Q - I thought the end to this story was going to be the security guard became your manager. But that probably didn't happen.

A - (laughs) No, it didn't happen. He actually became a friend and he just passed away two years ago (2013) He was a young guy and had suspiciously long hair for 1965. So, he was kind of in the forefront of the whole movement that was starting to happen. That's why he had some pretty hip ideas about what to do.

Q - Once you you had your hits, you weren't traveling around in a station wagon, were you?

A - Oh, no. Once "Don't You Care" came out we were flying. We were doing all the colleges. We used to joke around we never went to college, but we played all of them.

Q - Who was booking you? William Morris?

A - William Morris was our agent at the time. They were the top Rock agent at the time. We were everywhere. There were a lot of tours with five major acts. It's actually coming around to that again. We used to go out there and it would be Paul Revere And The Raiders, Tommy James, The Rascals, The Cowsills, us. All those bands were headliners in their own right, yet we were all together in these packages, playing all the time. In the colleges it would be us and Dionne Warwick or us and Simon And Garfunkel. It was interesting packaging. We flew every other day. Sometimes we'd fly in and rent a car and make it our hub and do four or five gigs. We worked a lot. We were on the road for about two and a half years.

Q - In your travels, did you ever bump into Janis Joplin, Jimi Hendrix or Jim Morrison?

A - Yeah. In New York, a wonderful memory I have is there used to be a place called Steve Paul's Scene. It was a nightclub in a really strange part of New York. Columbia used to give us limousines when we'd come into town because we were either doing recording or promotion when we went there. When we'd get time off we would safely get there in a limousine and run into the club. It was like everybody that was in New York that played would go to the Steve Paul Scene and jam. We saw Morrison up there jamming. We saw Jimi Hendrix playing up there. There was a great Canadian band that was kind always playing there, like almost the house band, called Mandala, who were really great. That's who people used to come in and sit in with. We saw Rick Derringer play from The McCoys 'cause he was ensconced in New York at that time. It was a pretty great scene there. That's mostly where we used to see things. We did see Hendrix play his regular concert in Baltimore 'cause we were playing the night before and he was there the night after, so we all stayed to watch that show. So that was a great moment. For the most part we were always working the same time other people worked, so we only had moments like that to stretch out and see people.

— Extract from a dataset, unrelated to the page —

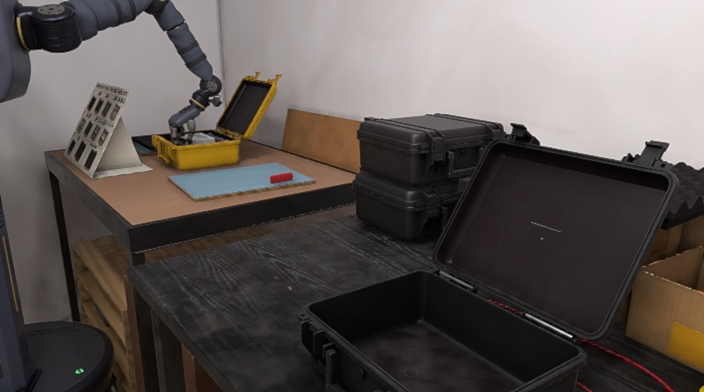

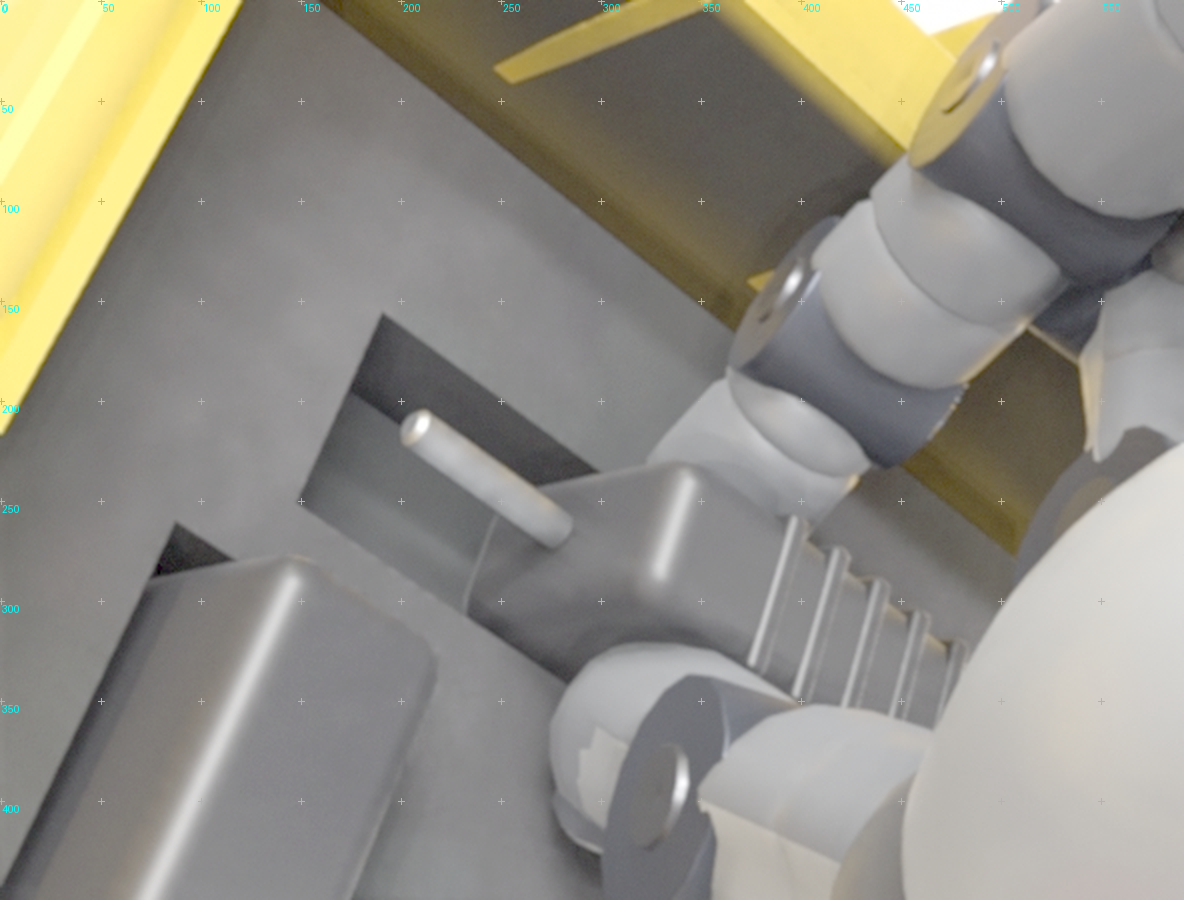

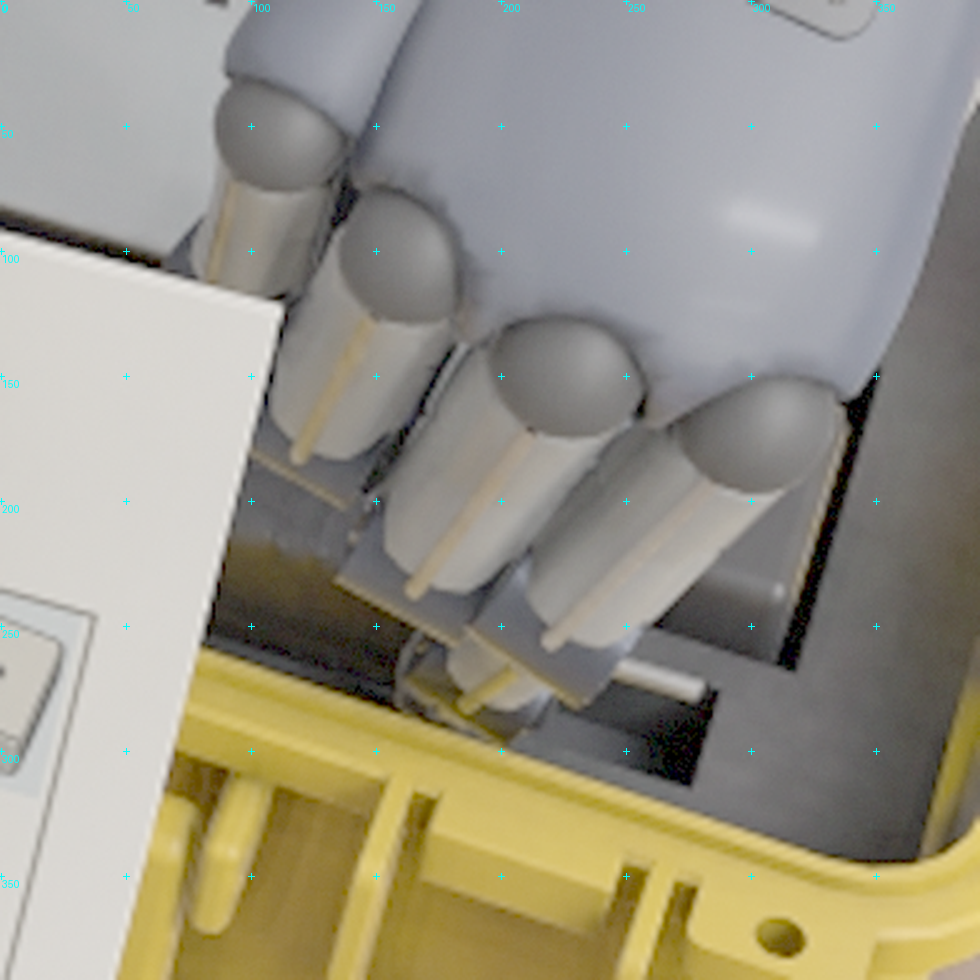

Q - There was a time then when you parted ways with The Buckinghams. Did The Buckinghams stop altogether and re-form down the road? Why did that happen? Were you tired of the road? Was there some in-fighting among the band members?

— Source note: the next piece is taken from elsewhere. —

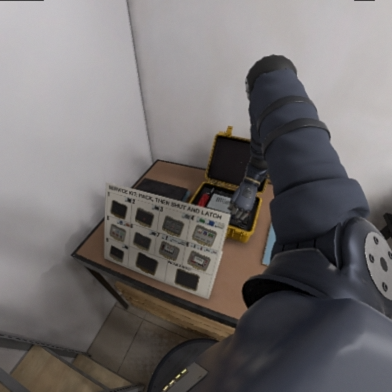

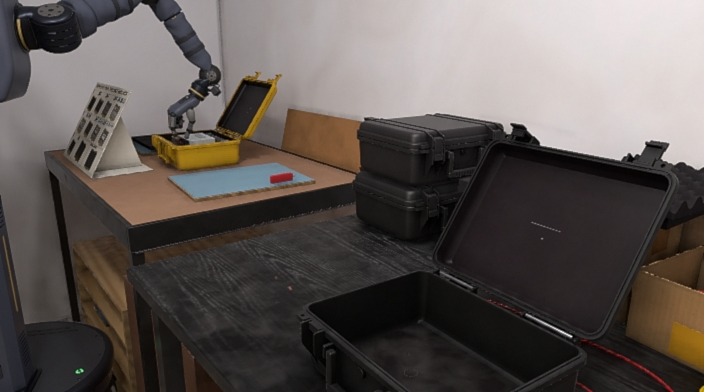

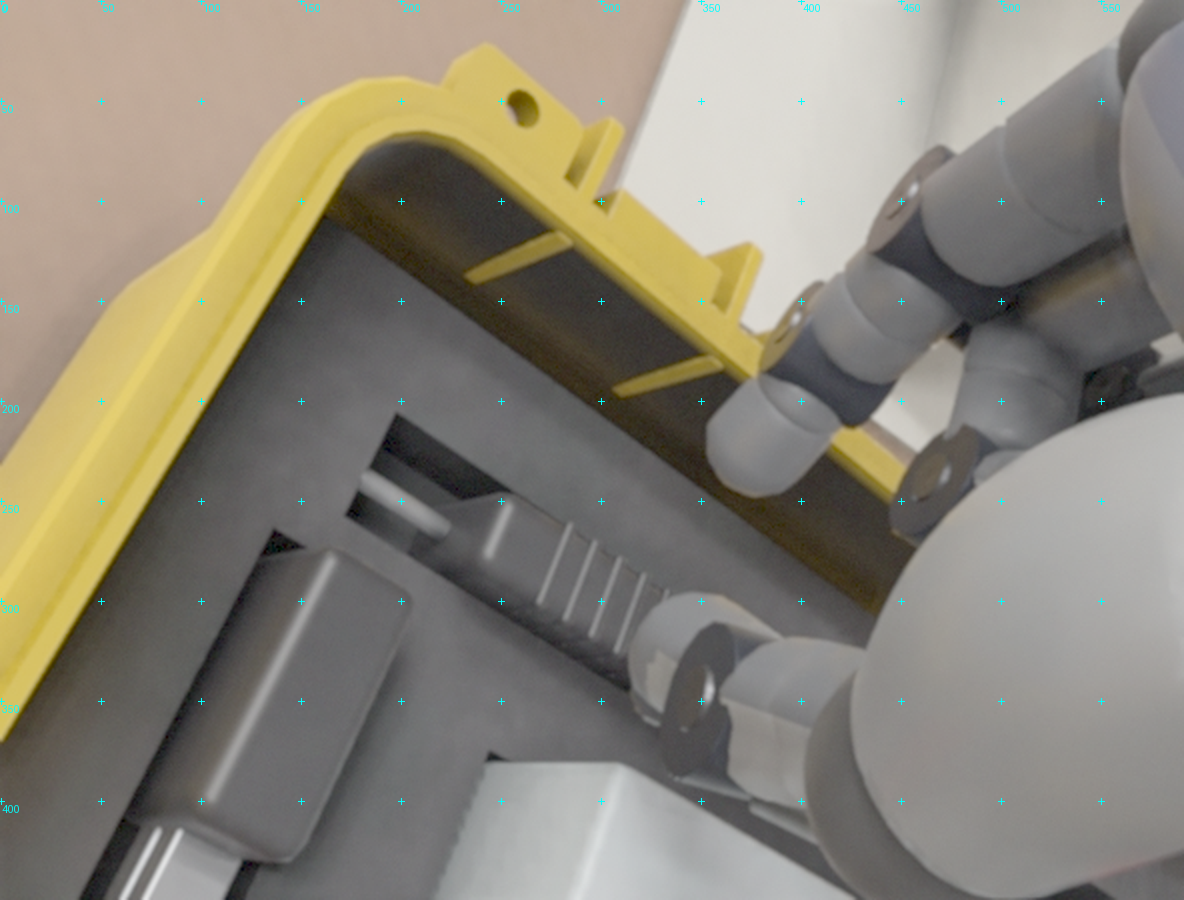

A - None of that. We disbanded in 1970 due to litigation and being ripped off by our management.

Q - I hate to hear that.

A - Yeah. The last year and a half of our career was all litigation. We were in court and it cost all of our money. We were fighting 'cause our money was taken from us and we were trying to get our money back and at the same time working and whatever we made at work we paid the lawyers off with. Our pockets weren't as deep as the management so we could only go so far and then we had to stop. It was really hard. The last year of our career was very, very depressing. We were all going to get the money we were working for, for like two and a half years, for selling records and doing concerts and we all decided it would be a nice gesture if we went out, got some money and kind of helped our parents with their homes, to pay off some of their payments. We all went in to get our money and it wasn't there. It was a big shock to the system and that started a horrible series of events, lawyers and everything else. Through all that, by 1970 we all just looked at each other and we said what we're doing now is stretching to get work. Our manager not only took the money, he also poisoned our relationship with Clive Davis at Columbia Records. He did a lot of things to manipulate us. It was a very strange feeling. He took a band. We gave him a number one record. He built on that. We gave him all these other hit records and then he destroyed the band.

Q - Did you ever get any money?

A - No, because all the money was spent on lawyers. I ended up personally with I think after all that fame and fortune with $13,000 when we stopped playing. The first one to actually leave was Marty Grebb because we knew we weren't going to be working. Everything was falling apart. Our record label had given up. And "Susan" was in the charts at the time, which is the most amazing thing, doing very well and yet the record label, which wasn't true, said there was a drug problem in the band which made Clive Davis very nervous and so without investigating he just turned off on us. There was no drug problem in the band. So we had to fight to clear our name on that too. But it's not a very unique story.

Q - You're right about that. I hear horror stories about managers ripping off artists all the time. Isn't there a way it can be stopped?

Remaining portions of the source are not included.